Figure 4 | Scientific Reports

Figure 4

From: Multidirectional digital scanned light-sheet microscopy enables uniform fluorescence excitation and contrast-enhanced imaging

Figure 4

mDSLM enhances imaging contrast in comparison to mSPIM. (a) An image generated by mSPIM (NAx = 0.06, NAy = 0.18) in a non-fluorescent gel containing fluorescent glass spheres (diameter = 7 μm). A 1% volume concentration of sub-micron lipid droplets was mixed into the gel to simulate a small amount of tissue scattering. mSPIM uses widefield camera detection and is therefore unable to reject the out-of-focus scattering background. This is visible in the overlaid line profile at y = 350 μm, which shows an increasing scattering-induced background as a function of z. The corresponding mDSLM (NAx = 0.06, NAy = 0.18) image is shown in (b).

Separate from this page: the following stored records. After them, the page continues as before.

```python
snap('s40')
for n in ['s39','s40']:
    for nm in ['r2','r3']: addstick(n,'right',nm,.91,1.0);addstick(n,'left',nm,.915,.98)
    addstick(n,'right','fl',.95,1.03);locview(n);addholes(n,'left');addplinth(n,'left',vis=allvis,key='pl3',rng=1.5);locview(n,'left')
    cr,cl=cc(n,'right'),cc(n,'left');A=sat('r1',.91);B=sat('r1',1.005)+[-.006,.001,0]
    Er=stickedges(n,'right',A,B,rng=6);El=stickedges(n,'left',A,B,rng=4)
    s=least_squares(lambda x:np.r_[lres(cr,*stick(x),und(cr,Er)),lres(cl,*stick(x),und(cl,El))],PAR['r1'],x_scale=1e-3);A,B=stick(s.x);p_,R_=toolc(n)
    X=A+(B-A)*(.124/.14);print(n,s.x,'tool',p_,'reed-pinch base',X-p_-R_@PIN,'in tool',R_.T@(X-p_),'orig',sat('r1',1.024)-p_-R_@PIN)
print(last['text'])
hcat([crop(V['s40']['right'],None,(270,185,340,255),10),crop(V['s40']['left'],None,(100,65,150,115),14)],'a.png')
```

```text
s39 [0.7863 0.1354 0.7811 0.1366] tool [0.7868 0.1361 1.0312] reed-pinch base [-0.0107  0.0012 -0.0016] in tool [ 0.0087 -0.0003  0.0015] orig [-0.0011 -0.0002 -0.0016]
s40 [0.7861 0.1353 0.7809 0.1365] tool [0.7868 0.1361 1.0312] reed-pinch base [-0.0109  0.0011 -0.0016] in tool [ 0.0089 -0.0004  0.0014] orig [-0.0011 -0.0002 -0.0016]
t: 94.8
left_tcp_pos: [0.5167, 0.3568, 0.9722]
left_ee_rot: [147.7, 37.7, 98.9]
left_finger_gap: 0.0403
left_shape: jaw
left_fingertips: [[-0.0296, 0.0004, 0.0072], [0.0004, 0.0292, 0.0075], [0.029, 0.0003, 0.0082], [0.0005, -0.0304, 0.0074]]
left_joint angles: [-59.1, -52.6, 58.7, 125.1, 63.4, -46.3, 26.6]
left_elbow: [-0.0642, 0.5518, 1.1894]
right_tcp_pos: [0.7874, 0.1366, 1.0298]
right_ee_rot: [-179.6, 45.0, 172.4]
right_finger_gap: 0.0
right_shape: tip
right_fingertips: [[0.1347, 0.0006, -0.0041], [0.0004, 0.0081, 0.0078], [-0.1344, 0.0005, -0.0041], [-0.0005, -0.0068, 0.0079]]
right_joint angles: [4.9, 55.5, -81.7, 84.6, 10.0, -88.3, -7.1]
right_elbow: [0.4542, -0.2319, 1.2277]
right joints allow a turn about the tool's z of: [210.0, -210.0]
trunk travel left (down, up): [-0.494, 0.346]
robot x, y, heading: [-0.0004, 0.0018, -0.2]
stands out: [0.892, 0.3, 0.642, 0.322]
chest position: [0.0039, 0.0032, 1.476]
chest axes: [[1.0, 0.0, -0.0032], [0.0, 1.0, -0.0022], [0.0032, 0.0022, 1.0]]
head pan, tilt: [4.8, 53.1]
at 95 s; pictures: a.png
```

By using a laterally scanned elliptical Gaussian pencil beam to generate a 2D light sheet, mDSLM is compatible with confocal line detection, which rejects much of the scattering background. An image of a stationary Gaussian pencil beam (at y = 0 μm) is shown in (c), in which the size of the confocal slit is displayed. An example of out-of-focus background light due to tissue scattering is highlighted by the inset arrow. Image contrast as a function of z is plotted in (d), at 20 μm intervals, for both mSPIM and mDSLM. At z = 1200 μm, the contrast for mSPIM is reduced to ~30%, whereas for mDSLM the contrast remains >90%.